Notable for its three-spired medieval cathedral, Lichfield was the birthplace of Samuel Johnson, the writer of the first authoritative Dictionary of the English Language. The city’s recorded history began when Chad of Mercia arrived to establish his Bishopric in 669 AD and the settlement grew as the ecclesiastical centre of Mercia. In 2009, the Staffordshire Hoard, the largest hoard of Anglo-Saxon gold and silver metalwork, was found 3.7 miles south-west of Lichfield.

In the 12th century Roger de Clinton fortified the Cathedral Close and laid out the town with the ladder-shaped street pattern that survives to this day. Lichfield’s heyday was in the 18th century, when it developed into a thriving coaching city. This was a period of great intellectual activity, the city being the home of Samuel Johnson, David Garrick, Erasmus Darwin and Anna Seward, and prompted Johnson’s remark that Lichfield was “a city of philosophers”.

Today, the city retains its importance as an ecclesiastical centre. Industrial and commercial development has been limited. The centre of the city has over 230 listed buildings (including many examples of Georgian architecture), and preserves much of its historic character.

In the Middle Ages, the main industry in Lichfield was making woollen cloth; there was also a leather industry. Much of the surrounding area was open pasture, and there were many surrounding farms.

In the 18th century, Lichfield became a busy coaching centre. Inns and hostelries grew up to provide accommodation, and industries dependent on the coaching trade such as coach builders, corn and hay merchants, saddlers and tanneries began to thrive. The City’s main source of wealth was generated by its many visitors. The invention of the railways saw a decline in coach travel, and with it came the decline in Lichfield’s prosperity.

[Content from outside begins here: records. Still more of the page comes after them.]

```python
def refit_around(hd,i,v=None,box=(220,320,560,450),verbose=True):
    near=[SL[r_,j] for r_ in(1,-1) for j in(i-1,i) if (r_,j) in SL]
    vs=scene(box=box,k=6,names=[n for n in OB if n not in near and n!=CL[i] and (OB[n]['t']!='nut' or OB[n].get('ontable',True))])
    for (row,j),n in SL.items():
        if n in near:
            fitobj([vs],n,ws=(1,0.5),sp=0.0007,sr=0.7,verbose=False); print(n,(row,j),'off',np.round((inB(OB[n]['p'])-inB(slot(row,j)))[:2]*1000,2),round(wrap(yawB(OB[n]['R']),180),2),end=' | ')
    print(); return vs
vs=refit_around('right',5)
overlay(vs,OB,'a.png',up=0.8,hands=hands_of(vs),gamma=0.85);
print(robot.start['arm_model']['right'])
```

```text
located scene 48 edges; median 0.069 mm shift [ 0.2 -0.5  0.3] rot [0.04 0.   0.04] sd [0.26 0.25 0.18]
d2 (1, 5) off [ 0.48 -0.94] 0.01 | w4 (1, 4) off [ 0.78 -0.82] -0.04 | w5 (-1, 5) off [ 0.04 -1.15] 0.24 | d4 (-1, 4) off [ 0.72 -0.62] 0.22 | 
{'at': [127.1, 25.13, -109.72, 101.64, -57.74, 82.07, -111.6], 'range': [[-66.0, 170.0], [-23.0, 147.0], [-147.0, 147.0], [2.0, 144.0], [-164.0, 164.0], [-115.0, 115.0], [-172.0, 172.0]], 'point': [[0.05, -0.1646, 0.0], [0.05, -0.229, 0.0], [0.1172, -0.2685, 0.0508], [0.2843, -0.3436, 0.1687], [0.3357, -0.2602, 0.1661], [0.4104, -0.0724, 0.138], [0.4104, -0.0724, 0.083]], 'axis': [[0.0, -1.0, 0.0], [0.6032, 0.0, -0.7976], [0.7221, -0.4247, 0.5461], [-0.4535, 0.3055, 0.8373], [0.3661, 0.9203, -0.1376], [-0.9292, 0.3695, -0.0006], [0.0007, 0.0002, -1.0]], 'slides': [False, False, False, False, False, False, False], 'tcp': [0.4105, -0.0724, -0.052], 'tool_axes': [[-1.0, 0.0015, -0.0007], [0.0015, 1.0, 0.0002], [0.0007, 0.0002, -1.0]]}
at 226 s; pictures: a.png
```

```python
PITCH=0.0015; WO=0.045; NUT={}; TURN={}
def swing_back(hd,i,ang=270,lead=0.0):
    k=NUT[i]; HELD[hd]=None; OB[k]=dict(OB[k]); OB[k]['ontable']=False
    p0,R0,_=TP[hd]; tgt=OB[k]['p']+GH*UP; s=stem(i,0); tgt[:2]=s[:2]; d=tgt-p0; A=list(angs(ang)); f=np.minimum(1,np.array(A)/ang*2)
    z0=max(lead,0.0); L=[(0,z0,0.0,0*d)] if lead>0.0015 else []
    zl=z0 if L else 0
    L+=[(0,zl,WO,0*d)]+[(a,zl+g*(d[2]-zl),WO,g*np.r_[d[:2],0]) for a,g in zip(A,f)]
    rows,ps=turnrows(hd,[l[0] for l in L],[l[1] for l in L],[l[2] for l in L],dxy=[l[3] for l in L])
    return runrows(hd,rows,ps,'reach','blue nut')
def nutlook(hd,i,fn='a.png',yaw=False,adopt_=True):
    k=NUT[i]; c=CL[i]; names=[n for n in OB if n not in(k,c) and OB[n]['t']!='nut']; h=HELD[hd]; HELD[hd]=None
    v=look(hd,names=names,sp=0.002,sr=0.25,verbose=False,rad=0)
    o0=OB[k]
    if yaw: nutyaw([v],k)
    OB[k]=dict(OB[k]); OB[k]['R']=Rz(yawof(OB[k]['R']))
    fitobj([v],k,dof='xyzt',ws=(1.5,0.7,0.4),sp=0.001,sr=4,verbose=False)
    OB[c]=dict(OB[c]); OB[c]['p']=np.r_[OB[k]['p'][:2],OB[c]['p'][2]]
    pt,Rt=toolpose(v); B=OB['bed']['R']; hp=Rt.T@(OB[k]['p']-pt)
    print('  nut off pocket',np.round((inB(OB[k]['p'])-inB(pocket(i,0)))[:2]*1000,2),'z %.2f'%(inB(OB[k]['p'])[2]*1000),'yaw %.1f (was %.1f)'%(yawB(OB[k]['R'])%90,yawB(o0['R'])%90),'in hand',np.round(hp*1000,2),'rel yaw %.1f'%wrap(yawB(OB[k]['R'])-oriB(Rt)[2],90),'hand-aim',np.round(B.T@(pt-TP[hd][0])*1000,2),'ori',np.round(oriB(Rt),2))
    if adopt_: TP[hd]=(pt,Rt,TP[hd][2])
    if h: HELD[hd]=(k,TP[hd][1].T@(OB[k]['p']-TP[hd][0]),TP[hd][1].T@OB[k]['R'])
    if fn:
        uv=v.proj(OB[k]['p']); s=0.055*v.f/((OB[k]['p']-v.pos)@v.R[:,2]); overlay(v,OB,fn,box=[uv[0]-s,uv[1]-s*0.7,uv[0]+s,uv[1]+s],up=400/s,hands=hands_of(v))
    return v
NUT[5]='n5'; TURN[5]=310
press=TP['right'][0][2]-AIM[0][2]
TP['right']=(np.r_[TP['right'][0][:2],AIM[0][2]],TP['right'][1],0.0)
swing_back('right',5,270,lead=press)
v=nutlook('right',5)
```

By the end of the 19th century, brewing was the principal industry, and in the neighbourhood were large market gardens which provided food for the growing populations of nearby Birmingham and the Black Country.

The district is famous for two local manufacturers: Armitage Shanks, makers of baths/bidets and showers, and Arthur Price of England, master cutlers and silversmiths.

1.  From the entrance to Lichfield City station, take the road immediately to the right (Station Road) that approaches from the main road and then rises gradually and turns slightly to the right.

2. On reaching the small roundabout, turn left into Levetts’ Field and continue until the pedestrian crossing (Birmingham Road).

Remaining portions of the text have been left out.